Севэриан хмуро оглядел ее, ища повреждения, которые мог в запале бешенства нанести. Нет, вроде все в порядке, бледная только немного. Йин внезапно зашевелила губами, беззвучно проговаривая прошлую фразу и просветлела лицом. — Ты мой должник! То есть ты мне жизнь должен… то есть теперь уже не должен. Я отдаю тебе этот долг и ты не будешь должен спасать меня, если что-то случится… — она взъерошила волосы и с надеждой прибавила. — Думаешь, фея на это купится?

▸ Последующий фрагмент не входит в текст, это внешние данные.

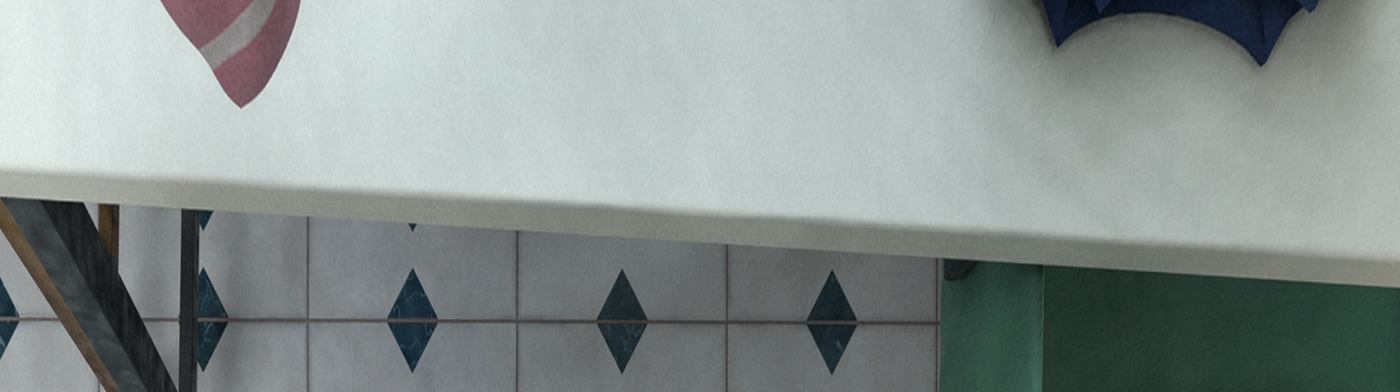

— Увидим. — ответил он и задумчиво посмотрел в ту сторону, куда ускакала герцогиня. Закатное солнце щедро расплескивало последние лучи по городу, и первый снег казался красноватым, будто покрытым ржавчиной. — Увидим.

***

У него оказались глаза насекомого. Фасеточные глаза насекомого и жвала, выступающие в уголках губ, покрытые слоем хитиновой чешуи, они слегка шевелились, когда колдун говорил. Глаза Джарриго напоминали мертвые зеркала, которые сеть трещин разбила на десяток равных пятиугольных осколков. И в них Севэриан видел себя. Себя, оскалившегося, устрашенного, полного отвращения. Рот у колдуна был узким, почти безгубым, щеки впавшими и землисто бледными, подбородка тоже почти не было. На спине был горб, скрытый мантией, и при каждом движении слышался звук, словно костяные чешуйки терлись друг о друга под тканью. — Все сюда приходят что-то просить. Ты тоже пришел просить? — сказал он и улыбнулся. По крайне мере сделал нелепую и пугающую попытку. Жвала делали его рот почти неподвижным.

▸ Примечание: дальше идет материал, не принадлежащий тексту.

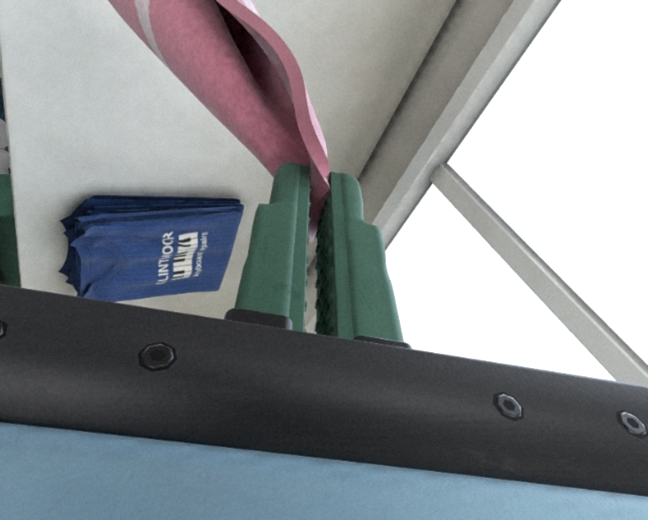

"Никто не понимает нас, верно? Совсем не понимает. — найдя такого же измененного Изгнанник развеселился и даже стал не прочь поболтать. — Человеческая ветвь устарела и зашла в тупик. — тонкими когтистыми пальцами он провел по его лицу. Прикосновение было мягким и безжизненным, словно его трогали ветви дерева, но Севэриан не смог сдержать оскала. По спине бежала крупная дрожь, холодная дрожь, хотелось отступить, и шерсть поднималась на всем его теле дыбом. Но он остался. — Альвы слишком неизменчивы, тролли грубы и аляповаты. Дармы закопались под землю в своей исконной боязни неба. Но ты, ты прав, дитя, что изменился. Как интересссно… Боги велели нам меняться, лишь так можно добиться совершенства. Я вижу такие краски мира, какие никто и не представлял себе. Я слышу то, чего никто не слышал. Но до совершенства еще далеко… я покажу тебе. Я покажу. Ты хочешь стать еще совершеннее?"